Get Adobe Flash player


postheadericon Поль Вен. КАК ПИШУТ ИСТОРИЮ. Страница 208

Сознание - не ключ к действию

Конечно, все, что мы говорим о самих себе, выдает - в обоих смыслах слова - нашу praxis; мы живем, не будучи в состоянии сформулировать логику наших поступков, наши действия разбираются в этом лучше нас самих, и праксеология так же имплицитна для действующего лица, как правила грамматики - для говорящего; поэтому было бы неразумно требовать от простых крестоносцев, от донатистов или от буржуа, чтобы они высказали по поводу крестового похода, раскола или капитализма некую истину, которую историку было бы весьма затруднительно сформулировать. Зазор между мыслью и действием характерен для любой сферы, и если бы здесь был обман, то он был бы повсюду: у художника, выступающего за эстетику, не совсем такую, как в Критике способности суждения, у исследователя, чья методика не соответствует его методологии. Вот почему заинтересованные лица: художники, исследователи или мелкие буржуа, - возмущаются, когда подвергается критике то, как они формулируют свои мотивы: они «себя знают» и потому хорошо понимают, что не лгут, даже если им не удается ясно описать то недробимое, непроницаемое ядро, каким представляются им самим их действия.

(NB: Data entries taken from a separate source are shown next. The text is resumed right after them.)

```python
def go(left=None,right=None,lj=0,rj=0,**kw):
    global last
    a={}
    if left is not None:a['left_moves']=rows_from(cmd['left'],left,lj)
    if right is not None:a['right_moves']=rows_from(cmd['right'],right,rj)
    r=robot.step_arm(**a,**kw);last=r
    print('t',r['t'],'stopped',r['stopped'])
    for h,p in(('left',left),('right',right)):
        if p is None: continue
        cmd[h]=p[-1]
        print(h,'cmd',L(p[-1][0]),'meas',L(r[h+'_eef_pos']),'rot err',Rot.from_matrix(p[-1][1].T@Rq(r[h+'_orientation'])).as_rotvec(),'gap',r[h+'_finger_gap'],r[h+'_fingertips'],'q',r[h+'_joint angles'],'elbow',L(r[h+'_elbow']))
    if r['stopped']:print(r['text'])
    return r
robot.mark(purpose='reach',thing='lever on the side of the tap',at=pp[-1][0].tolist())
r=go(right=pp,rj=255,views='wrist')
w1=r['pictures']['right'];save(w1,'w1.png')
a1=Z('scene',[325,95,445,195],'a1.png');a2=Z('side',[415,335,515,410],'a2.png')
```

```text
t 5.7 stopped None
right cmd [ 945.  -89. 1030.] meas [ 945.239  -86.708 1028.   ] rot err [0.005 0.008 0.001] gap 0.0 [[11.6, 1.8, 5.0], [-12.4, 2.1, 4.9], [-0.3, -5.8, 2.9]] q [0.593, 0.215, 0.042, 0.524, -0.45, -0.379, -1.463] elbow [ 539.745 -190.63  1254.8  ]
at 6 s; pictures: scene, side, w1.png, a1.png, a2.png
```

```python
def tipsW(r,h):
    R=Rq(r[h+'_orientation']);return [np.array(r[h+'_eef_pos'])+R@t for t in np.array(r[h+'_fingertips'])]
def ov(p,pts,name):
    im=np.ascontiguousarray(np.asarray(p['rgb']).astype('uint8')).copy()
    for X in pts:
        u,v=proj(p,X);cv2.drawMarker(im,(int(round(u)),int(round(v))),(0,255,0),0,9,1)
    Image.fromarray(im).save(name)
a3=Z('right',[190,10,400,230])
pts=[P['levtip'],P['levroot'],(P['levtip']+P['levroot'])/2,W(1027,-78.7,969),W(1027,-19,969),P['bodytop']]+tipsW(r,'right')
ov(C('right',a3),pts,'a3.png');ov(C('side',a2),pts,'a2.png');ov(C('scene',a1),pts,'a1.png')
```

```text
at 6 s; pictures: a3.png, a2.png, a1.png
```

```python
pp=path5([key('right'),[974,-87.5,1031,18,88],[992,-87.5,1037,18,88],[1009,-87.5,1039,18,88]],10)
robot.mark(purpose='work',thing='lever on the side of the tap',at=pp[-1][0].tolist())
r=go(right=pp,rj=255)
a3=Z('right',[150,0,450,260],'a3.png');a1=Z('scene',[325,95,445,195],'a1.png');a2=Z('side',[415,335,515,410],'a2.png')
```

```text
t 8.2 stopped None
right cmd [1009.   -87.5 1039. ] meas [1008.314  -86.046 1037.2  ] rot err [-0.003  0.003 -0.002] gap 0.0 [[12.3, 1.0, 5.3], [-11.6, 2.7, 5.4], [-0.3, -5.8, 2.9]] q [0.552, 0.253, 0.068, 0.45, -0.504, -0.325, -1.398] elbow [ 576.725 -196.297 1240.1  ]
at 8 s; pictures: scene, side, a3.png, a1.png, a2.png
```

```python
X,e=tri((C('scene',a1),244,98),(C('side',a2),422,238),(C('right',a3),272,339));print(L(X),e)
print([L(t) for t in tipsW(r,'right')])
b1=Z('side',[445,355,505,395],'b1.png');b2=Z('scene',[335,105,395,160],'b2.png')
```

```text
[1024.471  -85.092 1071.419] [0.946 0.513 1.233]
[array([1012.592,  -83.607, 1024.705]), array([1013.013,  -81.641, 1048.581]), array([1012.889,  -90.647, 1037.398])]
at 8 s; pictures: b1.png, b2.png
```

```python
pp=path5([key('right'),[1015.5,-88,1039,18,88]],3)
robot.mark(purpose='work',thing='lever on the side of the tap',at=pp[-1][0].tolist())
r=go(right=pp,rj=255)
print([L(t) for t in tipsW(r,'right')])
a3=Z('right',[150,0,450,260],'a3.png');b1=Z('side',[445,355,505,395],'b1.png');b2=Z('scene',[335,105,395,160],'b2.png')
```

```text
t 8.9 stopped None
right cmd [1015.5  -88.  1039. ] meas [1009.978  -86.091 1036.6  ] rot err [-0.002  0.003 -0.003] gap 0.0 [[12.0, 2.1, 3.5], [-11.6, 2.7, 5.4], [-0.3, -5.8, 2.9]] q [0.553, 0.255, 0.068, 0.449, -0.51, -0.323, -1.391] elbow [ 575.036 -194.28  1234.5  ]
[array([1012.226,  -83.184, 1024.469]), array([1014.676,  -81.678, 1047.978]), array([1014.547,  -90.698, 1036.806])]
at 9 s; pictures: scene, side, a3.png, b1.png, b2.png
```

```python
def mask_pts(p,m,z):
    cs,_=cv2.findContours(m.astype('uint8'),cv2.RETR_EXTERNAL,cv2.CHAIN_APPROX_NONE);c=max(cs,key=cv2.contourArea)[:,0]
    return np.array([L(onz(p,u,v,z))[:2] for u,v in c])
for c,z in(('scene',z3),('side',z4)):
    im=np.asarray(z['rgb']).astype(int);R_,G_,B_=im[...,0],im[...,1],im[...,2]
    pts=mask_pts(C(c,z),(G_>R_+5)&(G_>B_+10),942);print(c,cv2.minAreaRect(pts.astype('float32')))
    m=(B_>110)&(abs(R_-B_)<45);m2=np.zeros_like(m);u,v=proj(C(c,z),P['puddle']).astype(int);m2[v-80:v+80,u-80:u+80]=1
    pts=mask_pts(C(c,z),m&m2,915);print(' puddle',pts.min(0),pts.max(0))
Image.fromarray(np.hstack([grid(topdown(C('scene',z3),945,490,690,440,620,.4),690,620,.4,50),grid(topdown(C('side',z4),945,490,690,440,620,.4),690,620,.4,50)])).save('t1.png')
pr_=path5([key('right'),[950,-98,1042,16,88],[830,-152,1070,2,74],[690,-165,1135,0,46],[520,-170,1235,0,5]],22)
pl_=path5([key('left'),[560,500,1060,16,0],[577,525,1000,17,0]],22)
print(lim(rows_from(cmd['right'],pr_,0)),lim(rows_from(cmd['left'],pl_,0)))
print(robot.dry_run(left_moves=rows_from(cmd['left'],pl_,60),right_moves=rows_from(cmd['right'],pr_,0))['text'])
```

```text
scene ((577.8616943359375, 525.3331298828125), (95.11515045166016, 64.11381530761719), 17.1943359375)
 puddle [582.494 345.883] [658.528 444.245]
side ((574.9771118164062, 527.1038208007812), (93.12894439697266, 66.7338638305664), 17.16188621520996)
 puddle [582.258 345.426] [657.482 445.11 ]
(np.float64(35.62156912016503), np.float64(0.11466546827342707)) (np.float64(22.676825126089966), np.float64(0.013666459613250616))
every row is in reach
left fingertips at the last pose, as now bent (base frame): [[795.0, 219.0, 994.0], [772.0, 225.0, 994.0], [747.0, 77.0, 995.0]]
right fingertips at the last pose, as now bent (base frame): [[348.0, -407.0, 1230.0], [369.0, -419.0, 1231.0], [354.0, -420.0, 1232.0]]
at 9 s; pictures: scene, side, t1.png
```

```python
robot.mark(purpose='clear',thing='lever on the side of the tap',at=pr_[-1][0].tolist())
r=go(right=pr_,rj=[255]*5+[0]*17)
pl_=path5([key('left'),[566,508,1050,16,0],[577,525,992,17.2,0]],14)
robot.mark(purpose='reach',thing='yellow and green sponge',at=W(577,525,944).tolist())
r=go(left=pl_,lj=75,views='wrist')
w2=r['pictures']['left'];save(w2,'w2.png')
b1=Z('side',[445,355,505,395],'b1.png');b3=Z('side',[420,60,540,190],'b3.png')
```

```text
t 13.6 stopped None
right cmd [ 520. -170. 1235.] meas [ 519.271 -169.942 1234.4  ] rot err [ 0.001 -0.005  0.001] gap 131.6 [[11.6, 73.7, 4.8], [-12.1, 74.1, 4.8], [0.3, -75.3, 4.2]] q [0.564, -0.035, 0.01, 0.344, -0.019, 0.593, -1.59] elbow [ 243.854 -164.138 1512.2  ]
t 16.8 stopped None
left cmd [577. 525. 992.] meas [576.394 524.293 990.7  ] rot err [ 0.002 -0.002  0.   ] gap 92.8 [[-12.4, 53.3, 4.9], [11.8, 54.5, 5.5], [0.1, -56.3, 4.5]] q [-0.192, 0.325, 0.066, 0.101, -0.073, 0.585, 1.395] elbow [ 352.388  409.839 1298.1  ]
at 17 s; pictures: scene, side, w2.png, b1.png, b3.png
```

Действия человека значительно шире его представлений о них; большая часть того, что он делает, не имеет отклика в его мыслях и чувствах. В противном случае реальный отклик огромных «институированных» комплексов, таких, как религия и культурная жизнь, сводился бы к дискретным эмоциональным моментам в нежнейшем слое души у немногочисленной элиты. Человек как вид имеет определенную природу и не объясним с точки зрения одной лишь истории; данный вид и его действия всегда и повсюду примерно одинаковы, вернее, разнообразие его деятельности и его взглядов меньше, а его способность выйти за эти пределы гораздо слабее, чем можно было бы ожидать a priori; человек не живет по воле случая; однако в его сознании не заметно достаточных причин для тех ограничений, которым оно чаще всего подчиняется, служит или находит рационалистическое объяснение - и значительно реже оно вводит их сознательно. Мы не знаем, какие инстинктивные программы, какие праксеологические расчеты управляют без нашего ведома большей частью нашего поведения. Мы видим, что люди повсюду живут в группах, племенах, городах и нациях, при том что эти объединения не соответствуют каким-то раз и навсегда установленным социологическим условиям (естественные границы, языковая общность, экономическое единство...): любое из этих объединений выглядит своеобразной комплексной реакцией на «матрицу установок», содержание которой в каждом случае — новое, и значимость самих установок представляется не абсолютной, а зависящей от отношений между ними самими. Все происходит так, будто вездесущность политической жизни объясняется одной из инстинктивных «программ», известных ныне из этологии животных: они не просто реагируют на некий стимул, а сами ищут, чему бы придать роль стимула. А как объяснить медлительность истории, устойчивость наций и классов, и все то, что Троцкий называл непостижимой косностью масс, которая, в конечном счете, является самой поразительной чертой истории?